Diese Aussage ist sicherlich unwürdig für ein Land, das eigentlich als fortschrittlich gilt. Auf der anderen Seite ist die demographische Realität – und damit einhergehend steigende Gesundheitskosten – undiskutabel. Japan ist das erste Land weltweit, wo die Überalterung und der Bevölkerungsschwund klar zu erkennen sind (siehe unten stehende Grafik) mit schweren Folgen für die Wirtschaft. Nach einer Prognose des Forschungsinstituts für Bevölkerung und soziale Sicherheit wird die Zahl der Japaner in den nächsten 47 Jahren von derzeit 127 Mio. auf 87 Mio. Menschen schrumpfen. Gleichzeitig wird sich der Anteil der Pensionäre (d.h. 65 Jahre und älter) auf 40 Prozent verdoppeln. Die erwerbstätige Bevölkerung (Alter 15 bis 64 Jahre) wird sich in der gleichen Periode auf 44 Mio. halbieren. Zusammenfassend könnte man sagen, dass Japan alt, reich und kinderarm ist, über die nächsten Jahrzehnte einen Grossteil seiner Bevölkerung verlieren wird und die Gesundheitsausgaben im Verhältnis zum BIP signifikant steigen werden. Kein so rosiges Szenario, wie ich meine. Fairerweise muss ich hinzufügen, dass Japan gegenüber anderen Industrieländern noch viel Spielraum hat, da in Japan die Pro-Kopf Ausgaben deutlich tiefer sind. Als Investment-Idee wäre da beispielsweise Unicharm zu erwähnen, eine Firma, die Windeln speziell für Senioren herstellt. Und ob Sie’s glauben oder nicht, es gibt 400 unterschiedliche Windelmodelle für Senioren. Unicharm selbst verkauft inzwischen mehr Windeln für Erwachsene als für Babys.

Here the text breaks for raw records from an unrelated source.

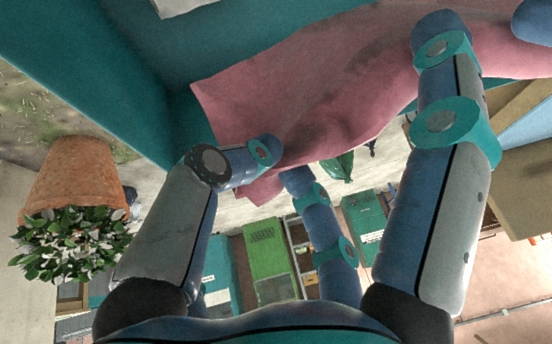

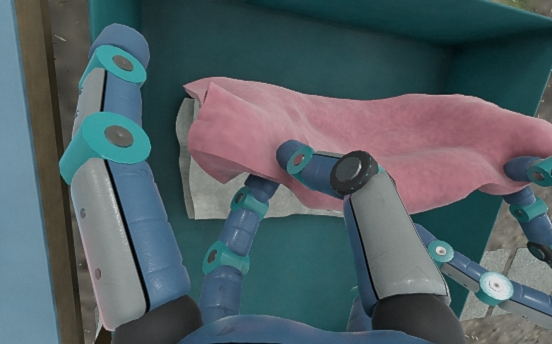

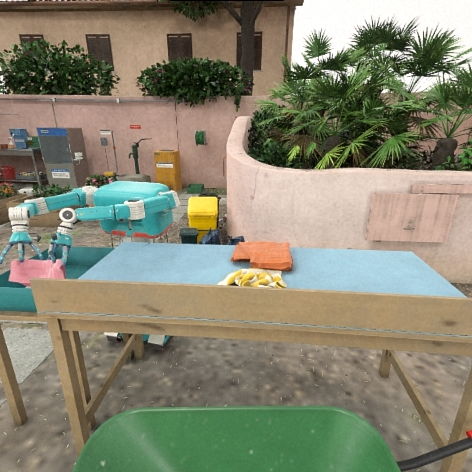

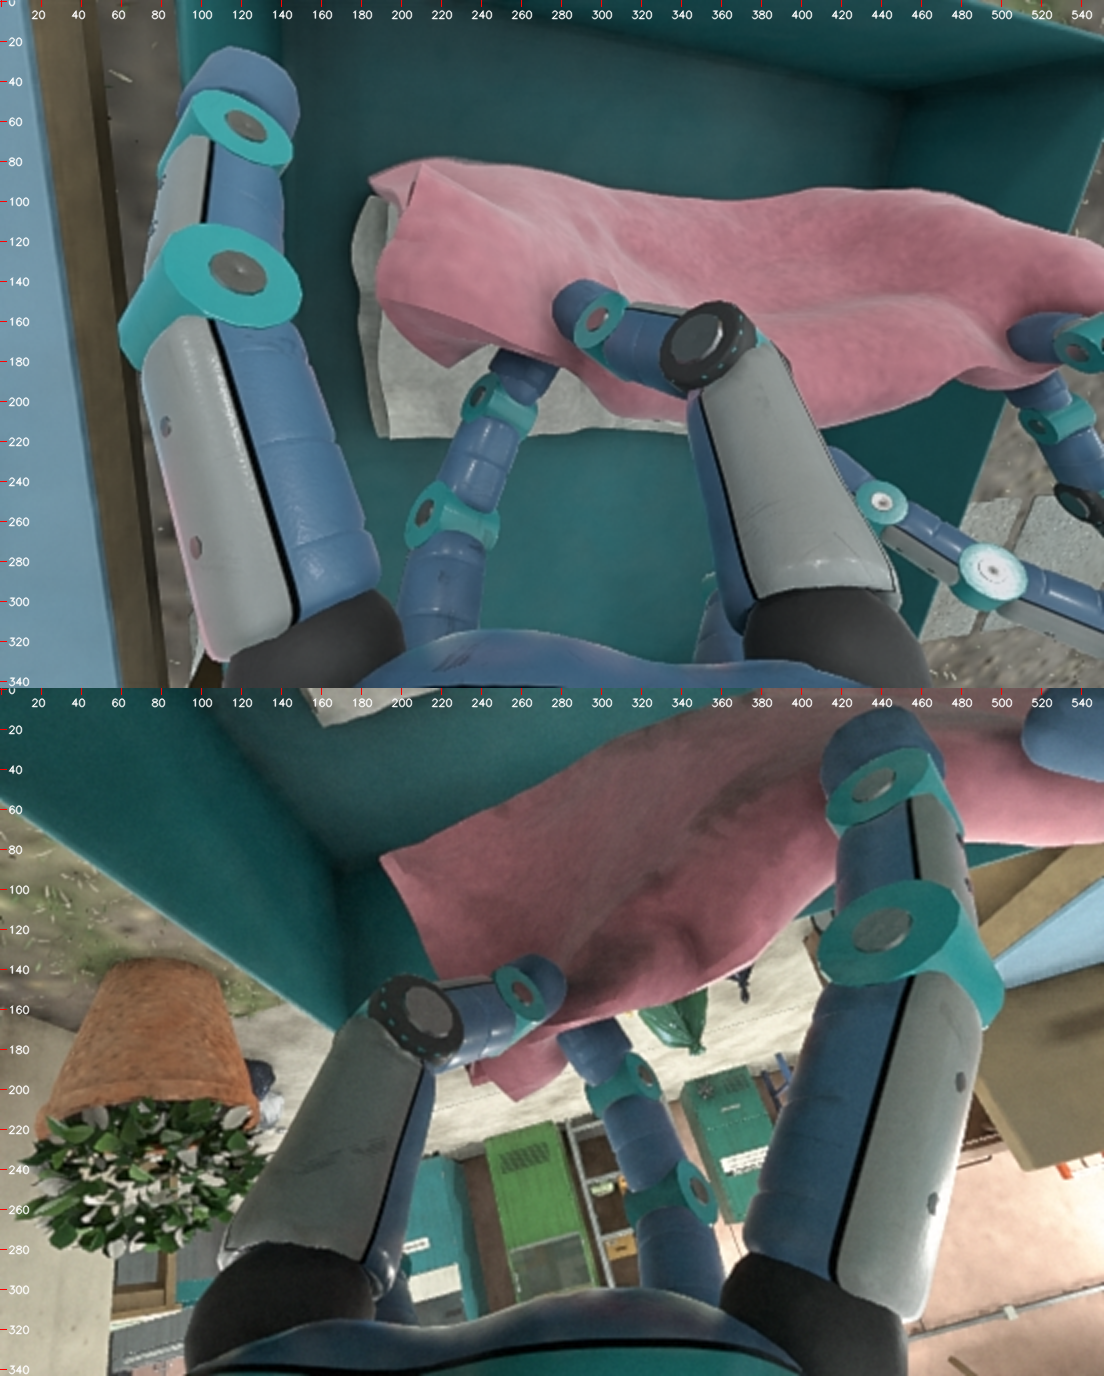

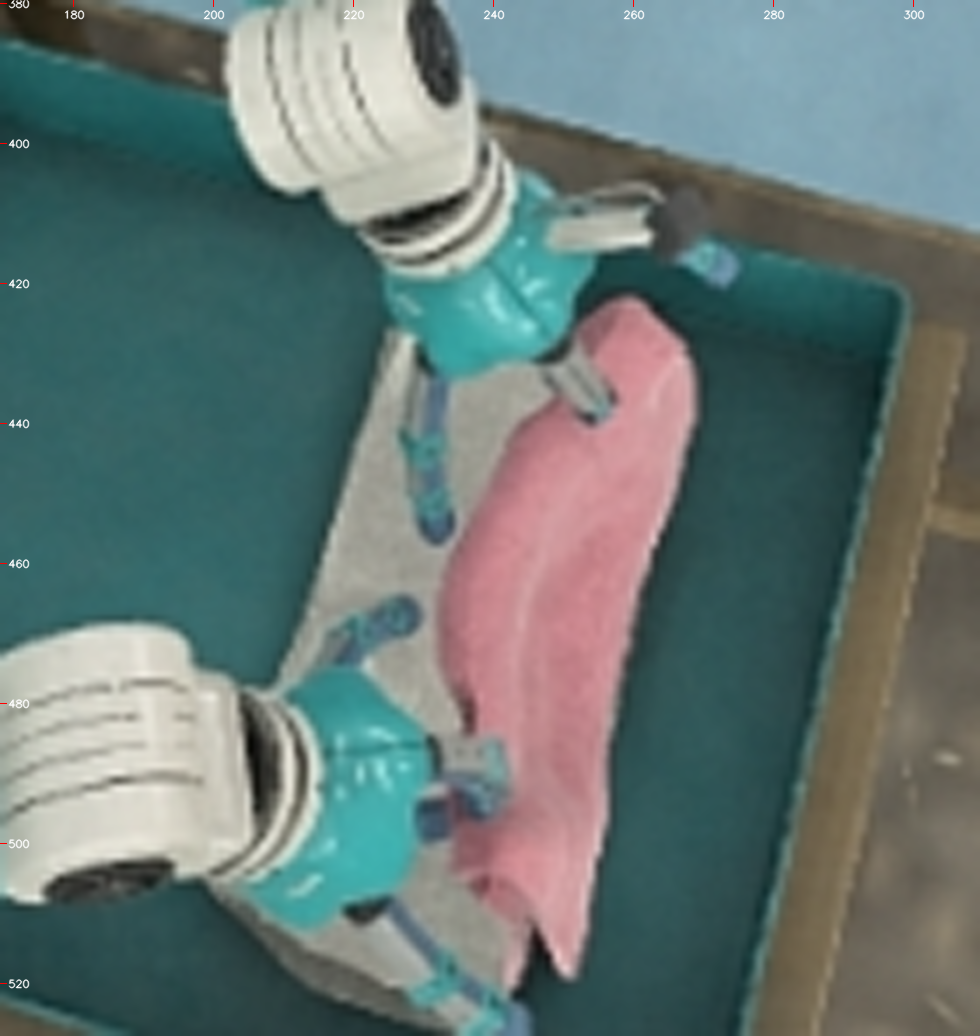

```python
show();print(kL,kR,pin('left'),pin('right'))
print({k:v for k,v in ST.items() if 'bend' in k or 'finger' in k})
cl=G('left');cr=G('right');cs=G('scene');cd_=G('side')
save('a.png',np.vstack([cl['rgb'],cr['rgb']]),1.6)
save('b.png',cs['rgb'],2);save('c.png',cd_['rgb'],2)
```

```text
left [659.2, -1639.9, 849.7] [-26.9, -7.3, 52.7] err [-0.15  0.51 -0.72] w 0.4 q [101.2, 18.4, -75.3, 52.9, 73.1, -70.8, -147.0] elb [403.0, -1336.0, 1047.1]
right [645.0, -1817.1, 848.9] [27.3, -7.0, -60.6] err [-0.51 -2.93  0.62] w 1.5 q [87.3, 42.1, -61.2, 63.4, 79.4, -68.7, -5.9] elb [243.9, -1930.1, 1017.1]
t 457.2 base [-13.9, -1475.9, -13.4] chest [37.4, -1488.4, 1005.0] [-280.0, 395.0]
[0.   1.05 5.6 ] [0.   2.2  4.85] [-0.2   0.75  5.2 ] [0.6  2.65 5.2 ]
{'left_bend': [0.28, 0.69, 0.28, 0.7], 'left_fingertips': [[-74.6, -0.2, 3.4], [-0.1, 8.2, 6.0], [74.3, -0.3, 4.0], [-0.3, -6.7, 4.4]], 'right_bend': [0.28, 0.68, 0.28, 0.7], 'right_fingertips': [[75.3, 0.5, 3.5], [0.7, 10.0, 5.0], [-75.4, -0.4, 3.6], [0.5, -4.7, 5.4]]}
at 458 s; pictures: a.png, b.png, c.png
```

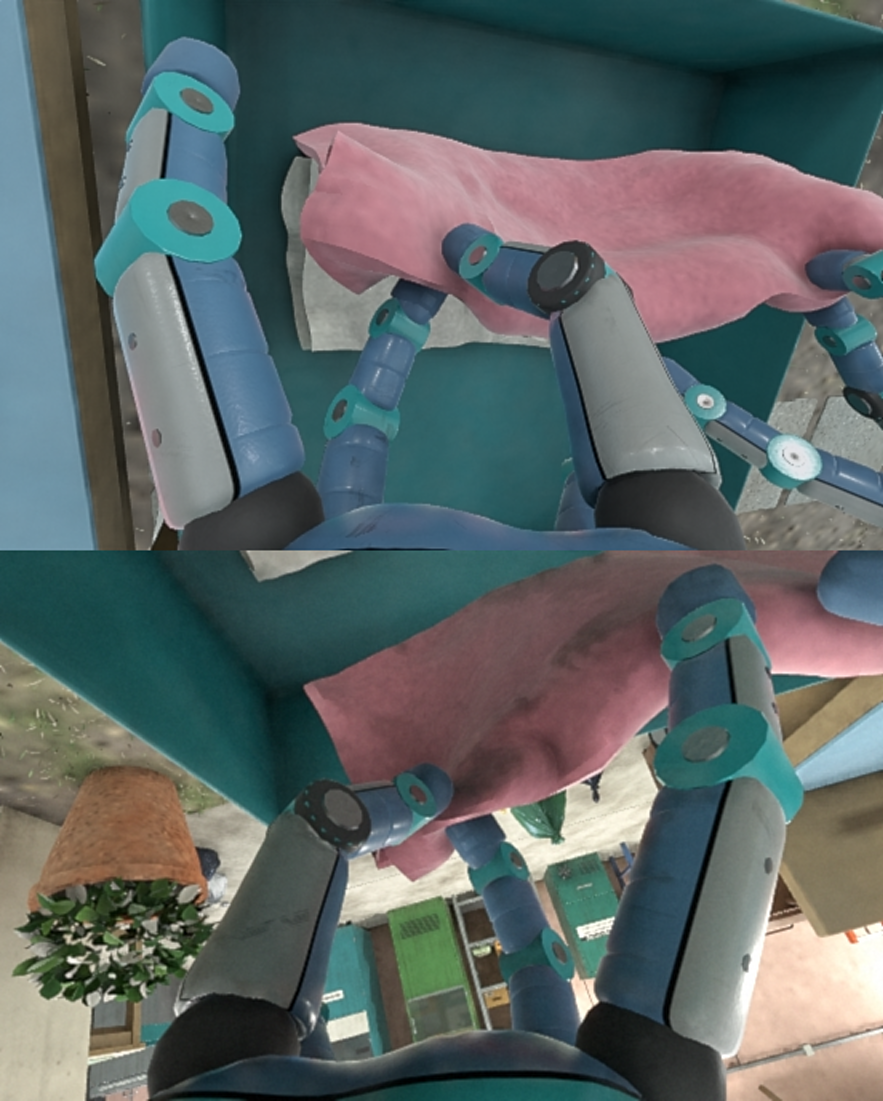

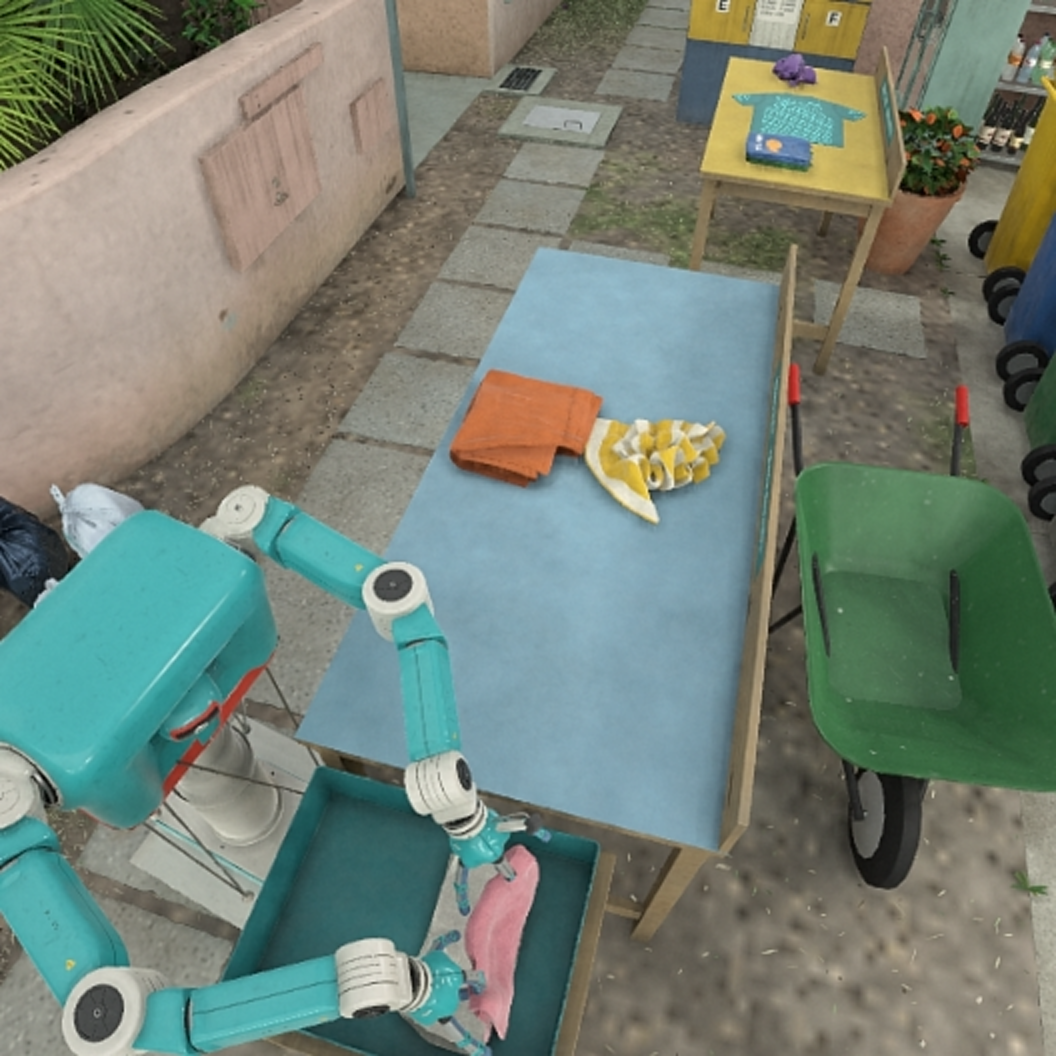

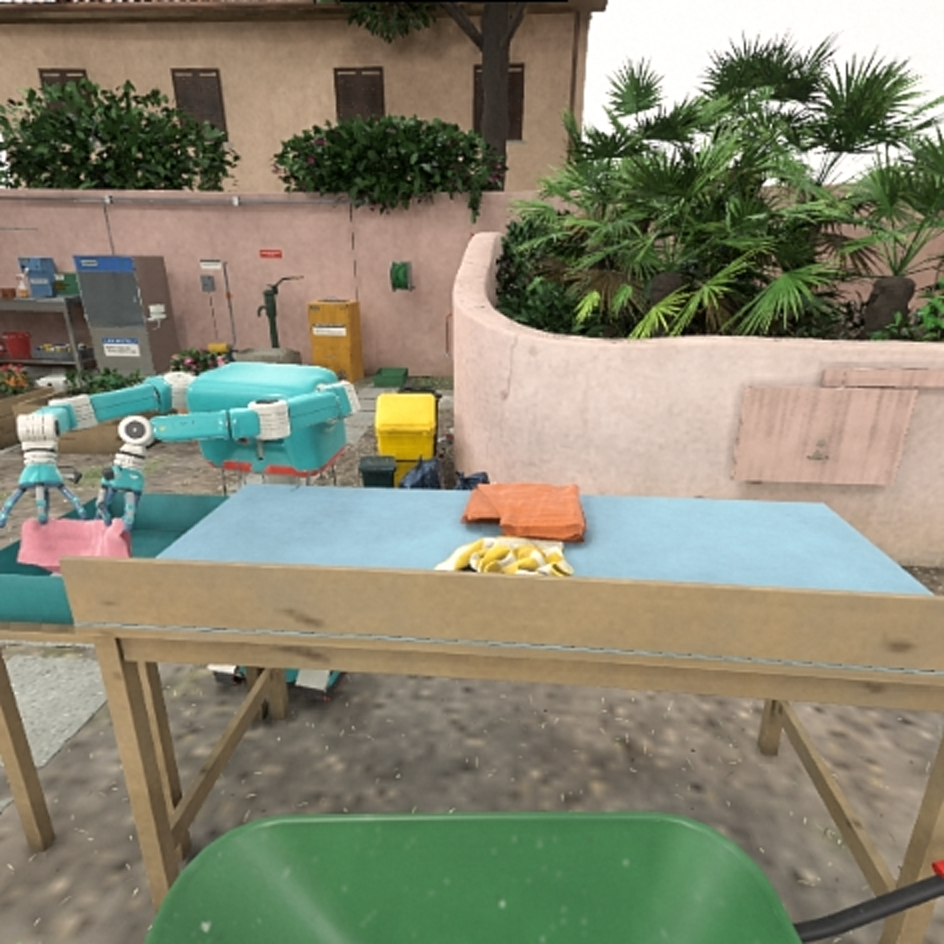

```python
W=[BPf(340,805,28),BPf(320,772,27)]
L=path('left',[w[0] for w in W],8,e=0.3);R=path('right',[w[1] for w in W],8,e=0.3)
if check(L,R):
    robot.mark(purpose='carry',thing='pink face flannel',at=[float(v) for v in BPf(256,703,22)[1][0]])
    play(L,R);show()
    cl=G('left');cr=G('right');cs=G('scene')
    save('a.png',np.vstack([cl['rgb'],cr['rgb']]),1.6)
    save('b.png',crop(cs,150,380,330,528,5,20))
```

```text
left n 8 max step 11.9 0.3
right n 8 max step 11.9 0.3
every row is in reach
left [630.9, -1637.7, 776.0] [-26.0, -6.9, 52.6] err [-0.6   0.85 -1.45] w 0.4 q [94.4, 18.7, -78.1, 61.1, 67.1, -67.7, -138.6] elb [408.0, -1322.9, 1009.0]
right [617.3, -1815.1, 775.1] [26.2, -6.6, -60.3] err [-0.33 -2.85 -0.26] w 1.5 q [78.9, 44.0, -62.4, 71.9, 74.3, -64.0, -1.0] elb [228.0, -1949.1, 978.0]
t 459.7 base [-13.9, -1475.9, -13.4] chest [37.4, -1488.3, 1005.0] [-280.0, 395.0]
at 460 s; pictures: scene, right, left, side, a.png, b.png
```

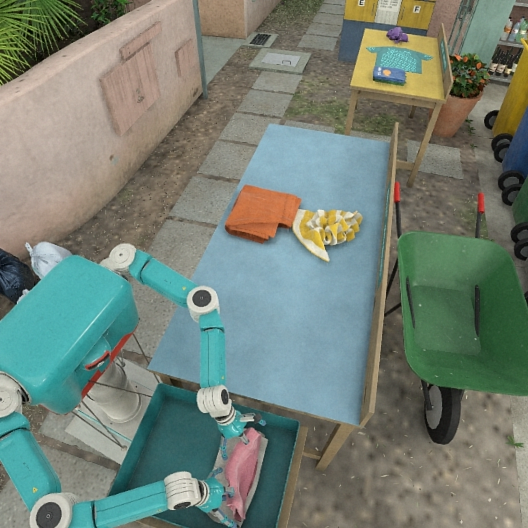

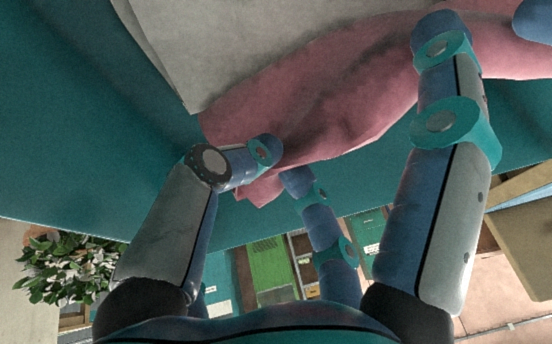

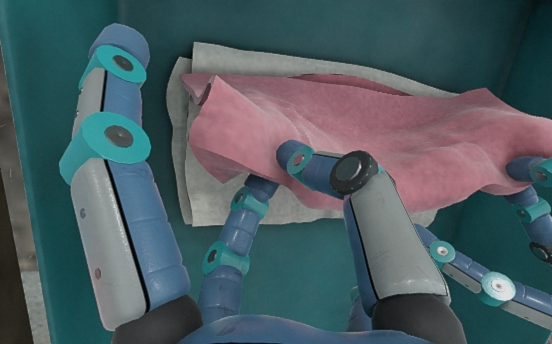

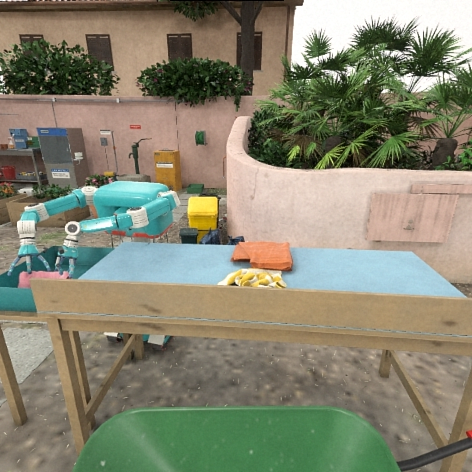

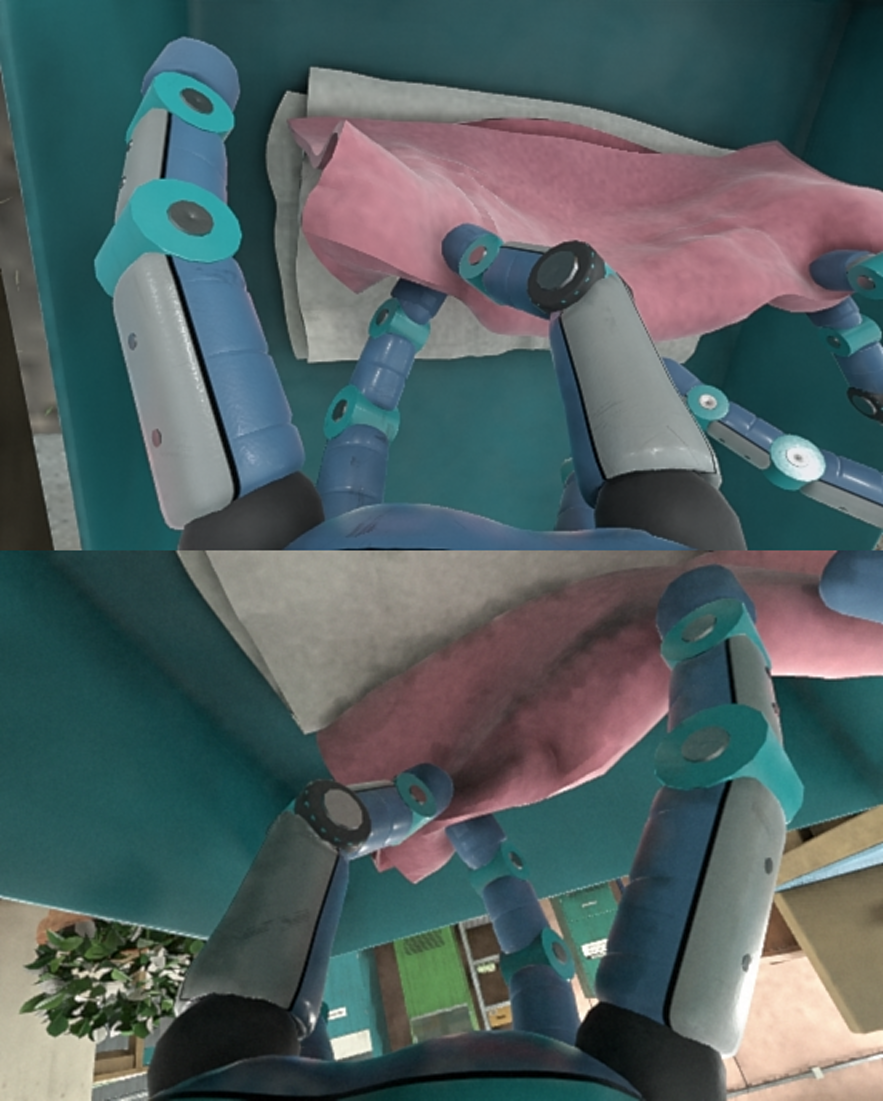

Strukturreformen – das ist der dritte Pfeil von Premier Abe’s Plan zur Wiederbelebung der japanischen Wirtschaft – sind dringend nötig. Nur leider habe ich bis dato weder von einer Arbeitsmarktreform noch von einer Gesundheitsreform etwas gehört. Dafür gibt es doch so einfache Rezepte wie:
- Erhöhung des Erwerbsalters (sprich länger und mehr einzahlen, um damit weniger lang Beiträge zu beziehen)
- Öffnung des Landes für mehr Immigranten ⇒ wurde bereits abgelehnt
- Frauen zurück an die Arbeit (sprich Womenomics)
Bei Letzterem sehe ich das grösste Potential, da die japanischen Frauen gut ausgebildet (über 40 Prozent haben einen Universitätsabschluss), fleissig und günstig sind. Aus ökonomischer Sicht ist das ein unterbenutztes Asset, was man aktivieren kann. Nur leider hat das klassische Rollenbild der Frau Tradition und eine Kombination zwischen Beruf und Kinderwunsch wird seit Jahrzehnten nicht gefördert. Und deshalb ist es nicht verwunderlich, dass die Rahmenbedingungen fehlen, denn es fehlt an Kindertagesstätten, Hilfe bei der Pflege von Kindern, Teamwork und Mutterschaftsurlaub. Flexible Arbeitszeitmodelle sind absolute Fehlanzeige.
Die Financial Times argumentierte im Frühling dieses Jahres, dass Japan sein BIP um 15 Prozent steigern könnte, falls die Frauen besser in den Arbeitsprozess integriert werden.